The various embodiments in this specification are described in a progressive manner. The same or similar parts between the various embodiments can be referred to each other. Each embodiment focuses on the difference from other embodiments. In particular, since a device or system embodiment is basically similar to a method embodiment, the description is relatively simple. For related parts, please refer to the part of the description of the method embodiment. The device and system embodiments described above are merely schematic. In addition, a unit described as a separate component can or can not be physically separated. The component displayed as the unit can or can not be a physical unit, that is, the unit or the component can be located in one place, or can be distributed on a plurality of network units. Part or all of the modules can be selected according to actual needs to achieve the objective of the solution of the embodiment. It can be understood and implemented by the person skilled in the art without creative labor.

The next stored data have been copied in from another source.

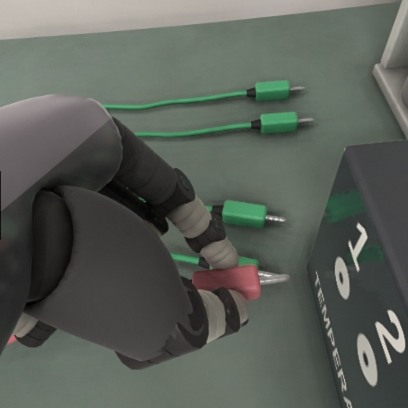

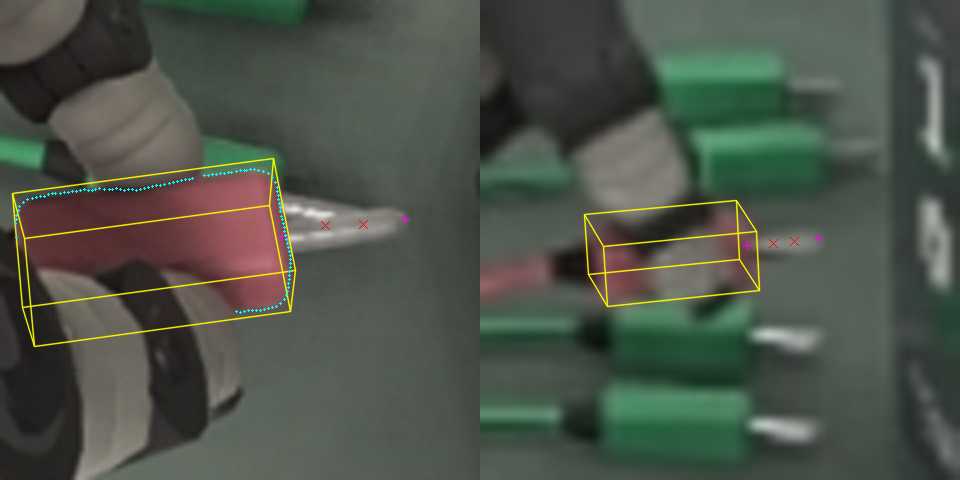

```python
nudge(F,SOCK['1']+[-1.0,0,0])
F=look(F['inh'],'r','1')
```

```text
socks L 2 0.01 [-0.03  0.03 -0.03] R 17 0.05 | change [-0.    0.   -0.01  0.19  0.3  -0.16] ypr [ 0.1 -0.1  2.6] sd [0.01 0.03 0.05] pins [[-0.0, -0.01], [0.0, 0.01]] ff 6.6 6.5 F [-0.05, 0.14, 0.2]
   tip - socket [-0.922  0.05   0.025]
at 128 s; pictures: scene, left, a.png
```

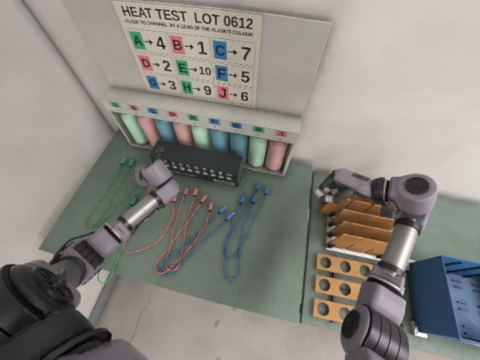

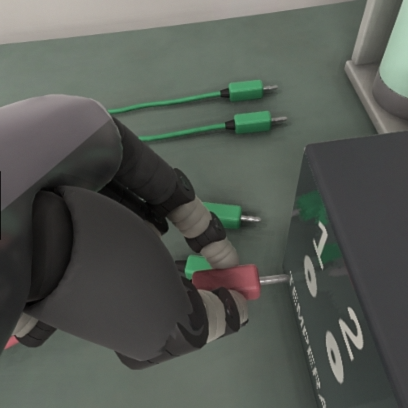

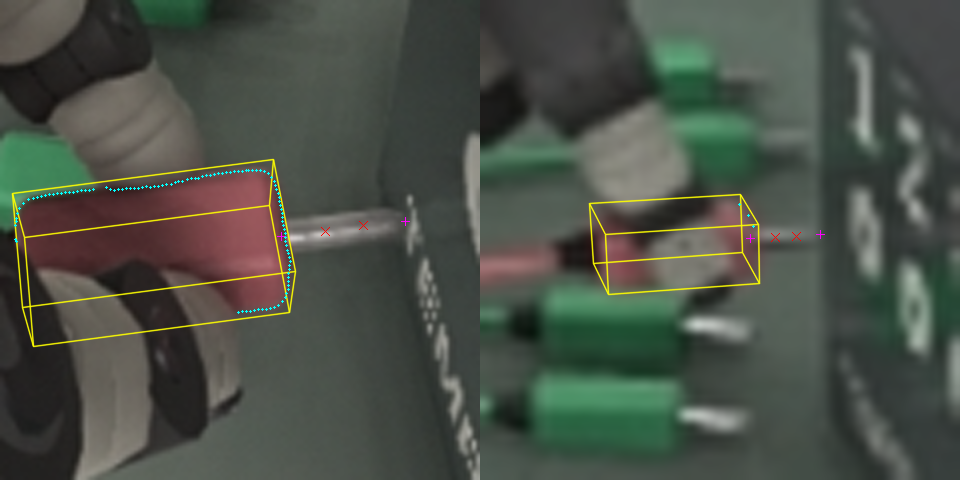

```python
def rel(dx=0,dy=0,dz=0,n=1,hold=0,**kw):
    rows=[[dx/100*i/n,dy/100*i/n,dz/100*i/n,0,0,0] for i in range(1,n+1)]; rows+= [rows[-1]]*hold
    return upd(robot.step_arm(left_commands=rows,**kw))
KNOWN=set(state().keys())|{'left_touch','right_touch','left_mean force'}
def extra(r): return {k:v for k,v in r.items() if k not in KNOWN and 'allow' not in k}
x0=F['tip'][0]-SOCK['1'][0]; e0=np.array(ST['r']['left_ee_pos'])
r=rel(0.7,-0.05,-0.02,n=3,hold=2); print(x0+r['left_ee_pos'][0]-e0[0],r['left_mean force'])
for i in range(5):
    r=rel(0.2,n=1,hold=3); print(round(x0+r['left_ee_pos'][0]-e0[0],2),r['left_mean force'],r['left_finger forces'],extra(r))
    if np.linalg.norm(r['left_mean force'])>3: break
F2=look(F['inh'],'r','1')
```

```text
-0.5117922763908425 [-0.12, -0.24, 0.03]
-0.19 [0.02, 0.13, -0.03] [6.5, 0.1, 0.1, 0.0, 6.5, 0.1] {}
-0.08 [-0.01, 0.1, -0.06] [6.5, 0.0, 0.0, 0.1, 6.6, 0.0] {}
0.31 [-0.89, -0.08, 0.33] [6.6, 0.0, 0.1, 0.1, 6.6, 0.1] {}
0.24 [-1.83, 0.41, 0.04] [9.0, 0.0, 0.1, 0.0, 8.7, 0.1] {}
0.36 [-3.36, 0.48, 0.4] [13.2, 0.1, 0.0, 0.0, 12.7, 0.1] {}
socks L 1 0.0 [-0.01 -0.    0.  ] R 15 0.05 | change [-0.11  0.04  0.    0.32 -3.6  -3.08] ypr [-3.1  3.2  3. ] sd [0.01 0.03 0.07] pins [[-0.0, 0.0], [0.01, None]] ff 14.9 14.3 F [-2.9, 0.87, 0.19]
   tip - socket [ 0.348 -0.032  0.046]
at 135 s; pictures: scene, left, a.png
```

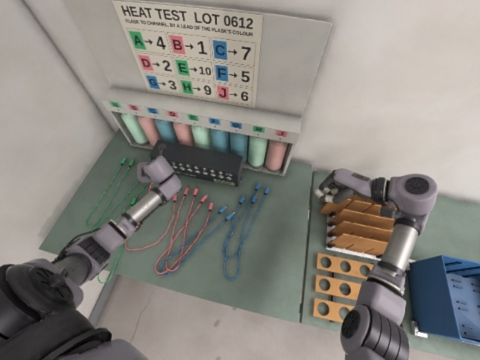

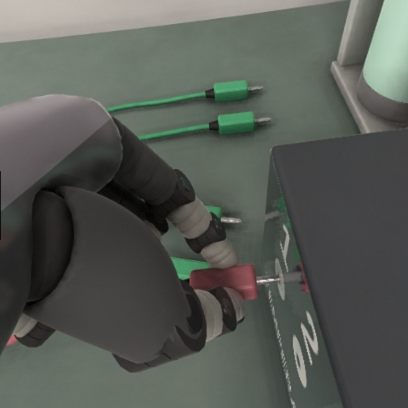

The forgoing are only preferable specific embodiments of the present invention, but the protection scope of the present invention is not limited thereto. The person skilled in the art can easily think of. changes or substitutions within the technical scope disclosed by the present invention, which should be covered within the protection scope of the present invention. Therefore, the scope of protection of the present invention should be based on the scope of protection of the claims.